Jako dziecko uwielbiałam Wielkanoc, ale z wiekiem mi to przeszło. Człowiek się jednak zmianie i gdy w jego życiu pojawia się dziecko zaczyna zupełnie inaczej na wszystko patrzeć i tak nagle wróciła mi ta dziecięca radość ze Świąt Wielkiejnocy. Zamarzył mi się dom pełen pastelowych króliczków, baranków i poutykanych po kątach kolorowych jajek. Oczywiście można to wszystko kupić, ale jeszcze fajnie jest to samemu zrobić. Pierwsza oznaką świat w naszym domy jest pastelowa girlanda z zajączkami.
Do zrobienia girlandy potrzebne są:
- 4szt. kolorowego brystolu w formacie A3
- Biała wełna
- Klej uniwersalny
- Kordonek lub cienki sznurek
- Szablony, które zajdziecie na końcu wpisu.
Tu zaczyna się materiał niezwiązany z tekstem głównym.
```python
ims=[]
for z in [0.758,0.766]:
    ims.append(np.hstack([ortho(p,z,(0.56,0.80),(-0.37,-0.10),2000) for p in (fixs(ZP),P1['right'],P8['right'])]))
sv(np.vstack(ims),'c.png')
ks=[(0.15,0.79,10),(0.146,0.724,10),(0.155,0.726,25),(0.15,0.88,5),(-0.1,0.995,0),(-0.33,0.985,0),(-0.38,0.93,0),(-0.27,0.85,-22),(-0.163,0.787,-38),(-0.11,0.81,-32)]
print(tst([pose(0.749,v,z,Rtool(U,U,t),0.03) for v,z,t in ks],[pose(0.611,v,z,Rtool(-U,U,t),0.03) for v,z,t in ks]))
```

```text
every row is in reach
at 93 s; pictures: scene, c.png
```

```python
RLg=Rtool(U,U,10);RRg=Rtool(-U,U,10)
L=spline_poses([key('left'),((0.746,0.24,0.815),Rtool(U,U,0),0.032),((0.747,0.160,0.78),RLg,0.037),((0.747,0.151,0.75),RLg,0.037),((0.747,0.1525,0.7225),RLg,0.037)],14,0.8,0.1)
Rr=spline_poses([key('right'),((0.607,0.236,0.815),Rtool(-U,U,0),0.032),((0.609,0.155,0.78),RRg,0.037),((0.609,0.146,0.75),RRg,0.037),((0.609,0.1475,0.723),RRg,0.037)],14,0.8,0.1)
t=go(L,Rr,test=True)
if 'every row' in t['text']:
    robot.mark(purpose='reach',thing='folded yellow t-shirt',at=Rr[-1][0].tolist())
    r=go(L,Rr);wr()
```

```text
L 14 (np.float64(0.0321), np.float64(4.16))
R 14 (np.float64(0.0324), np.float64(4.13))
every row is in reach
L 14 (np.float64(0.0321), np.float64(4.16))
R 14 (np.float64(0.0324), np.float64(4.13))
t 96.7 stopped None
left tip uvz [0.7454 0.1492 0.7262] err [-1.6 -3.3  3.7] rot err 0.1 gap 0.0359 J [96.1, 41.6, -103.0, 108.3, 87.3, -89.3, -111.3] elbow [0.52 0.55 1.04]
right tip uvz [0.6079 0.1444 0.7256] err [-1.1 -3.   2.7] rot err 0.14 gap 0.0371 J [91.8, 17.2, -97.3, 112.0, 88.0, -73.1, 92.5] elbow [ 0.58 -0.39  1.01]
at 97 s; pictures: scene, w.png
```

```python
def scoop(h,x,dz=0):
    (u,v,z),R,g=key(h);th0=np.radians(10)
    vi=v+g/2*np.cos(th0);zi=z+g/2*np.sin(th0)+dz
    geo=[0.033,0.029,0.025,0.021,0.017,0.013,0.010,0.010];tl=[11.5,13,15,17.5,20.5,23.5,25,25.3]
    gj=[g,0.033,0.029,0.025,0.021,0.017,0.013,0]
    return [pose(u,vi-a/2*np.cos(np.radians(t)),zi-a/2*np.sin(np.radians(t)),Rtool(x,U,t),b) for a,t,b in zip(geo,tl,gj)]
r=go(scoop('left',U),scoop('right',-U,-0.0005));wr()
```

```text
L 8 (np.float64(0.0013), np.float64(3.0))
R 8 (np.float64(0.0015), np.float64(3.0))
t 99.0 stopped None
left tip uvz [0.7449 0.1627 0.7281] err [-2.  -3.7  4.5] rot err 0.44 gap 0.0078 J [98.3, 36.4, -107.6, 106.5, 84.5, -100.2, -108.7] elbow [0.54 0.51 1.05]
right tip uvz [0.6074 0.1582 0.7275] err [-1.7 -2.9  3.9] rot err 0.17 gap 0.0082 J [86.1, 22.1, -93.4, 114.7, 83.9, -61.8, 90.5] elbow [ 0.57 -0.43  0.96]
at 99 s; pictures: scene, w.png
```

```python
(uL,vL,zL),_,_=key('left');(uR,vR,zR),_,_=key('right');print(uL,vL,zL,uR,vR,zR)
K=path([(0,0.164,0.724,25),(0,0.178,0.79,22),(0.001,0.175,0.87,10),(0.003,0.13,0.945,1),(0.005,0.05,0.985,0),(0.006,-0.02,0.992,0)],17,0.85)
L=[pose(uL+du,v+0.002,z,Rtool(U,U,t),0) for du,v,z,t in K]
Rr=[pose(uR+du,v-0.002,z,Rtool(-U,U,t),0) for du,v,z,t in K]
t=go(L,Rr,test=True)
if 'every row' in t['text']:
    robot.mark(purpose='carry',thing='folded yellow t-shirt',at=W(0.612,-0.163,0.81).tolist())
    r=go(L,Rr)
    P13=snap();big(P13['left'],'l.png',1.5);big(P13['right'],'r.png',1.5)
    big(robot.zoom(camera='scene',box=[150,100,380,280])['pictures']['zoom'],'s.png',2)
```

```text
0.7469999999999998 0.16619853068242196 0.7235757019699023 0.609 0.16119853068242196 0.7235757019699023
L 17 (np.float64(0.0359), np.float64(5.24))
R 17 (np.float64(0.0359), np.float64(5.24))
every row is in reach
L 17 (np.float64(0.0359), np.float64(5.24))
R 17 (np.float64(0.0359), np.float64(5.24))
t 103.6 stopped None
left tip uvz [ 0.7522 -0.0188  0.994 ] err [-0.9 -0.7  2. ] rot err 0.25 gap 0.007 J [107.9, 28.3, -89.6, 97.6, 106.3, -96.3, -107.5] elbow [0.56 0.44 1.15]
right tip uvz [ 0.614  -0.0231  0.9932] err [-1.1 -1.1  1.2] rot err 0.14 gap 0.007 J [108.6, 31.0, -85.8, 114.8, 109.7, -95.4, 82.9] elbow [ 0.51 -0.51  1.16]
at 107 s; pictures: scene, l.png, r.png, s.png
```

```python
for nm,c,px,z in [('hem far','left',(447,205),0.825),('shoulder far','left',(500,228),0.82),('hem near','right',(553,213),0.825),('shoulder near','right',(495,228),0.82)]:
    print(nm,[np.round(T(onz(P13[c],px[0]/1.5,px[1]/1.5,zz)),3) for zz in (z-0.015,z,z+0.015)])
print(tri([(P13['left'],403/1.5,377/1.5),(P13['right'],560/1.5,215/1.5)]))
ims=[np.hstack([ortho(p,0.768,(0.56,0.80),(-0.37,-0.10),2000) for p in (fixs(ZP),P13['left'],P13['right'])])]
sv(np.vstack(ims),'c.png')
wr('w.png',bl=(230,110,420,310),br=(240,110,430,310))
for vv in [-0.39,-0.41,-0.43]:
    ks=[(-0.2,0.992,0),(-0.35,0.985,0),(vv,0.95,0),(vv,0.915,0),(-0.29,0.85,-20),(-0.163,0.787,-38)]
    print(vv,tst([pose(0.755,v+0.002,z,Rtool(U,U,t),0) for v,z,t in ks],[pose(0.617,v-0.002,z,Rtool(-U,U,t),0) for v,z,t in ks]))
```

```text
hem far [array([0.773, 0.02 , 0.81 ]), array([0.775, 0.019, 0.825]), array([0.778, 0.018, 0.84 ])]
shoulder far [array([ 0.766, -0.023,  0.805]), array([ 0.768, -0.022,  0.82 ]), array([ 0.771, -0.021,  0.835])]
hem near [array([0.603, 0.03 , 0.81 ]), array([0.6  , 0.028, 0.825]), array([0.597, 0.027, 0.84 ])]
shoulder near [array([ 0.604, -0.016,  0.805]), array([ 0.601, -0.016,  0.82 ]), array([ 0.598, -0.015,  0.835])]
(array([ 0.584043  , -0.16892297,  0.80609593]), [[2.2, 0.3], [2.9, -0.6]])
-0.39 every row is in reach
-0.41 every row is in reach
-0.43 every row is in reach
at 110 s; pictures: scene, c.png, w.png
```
Szablony wydrukowałam na grubszym papierze, wycięłam i odrysowałam na brystolu. Wycięłam po cztery zajączki w każdym kolorze w sumie 16 szt. Warto już na tym etapie zrobić przy pomocy igły dziurki do nawlekania króliczków na sznurek.
Pomponiki z wełny
Zrobiłam przy pomocy widelca, nawijałam na niego odcinki wełny długości 1,5 metra Następnie związywałam na środku, zdejmowałam z widelca i mocniej zaciskałam węzełek. Na końcu przecinałam wełnę i tak powstawały ogonki. Wielkość ogonków zależy od tego ile wełny nawiniecie, jak widać na zdjęciu na tym samym widelcu można zrobić dwa pompony różnej wielkości.
Ogonki do zajączków przyklejał Franuś z niewielką pomocą mamy. Inaczej całe byłby w kleju, w końcu wyciskanie kleju super zabawa ;).
Na końcu nawlekłam kordonek na grubą igłę i zajączki po kolei lądowały na sznurku. Niestety nie zrobiłam im wcześniej dziurek i trochę się z tym namęczyłam.
Jak widzicie jakoś bardzo dużo roboty nie ma, troszkę czasu zajmuje jedynie wycięcie zajączków.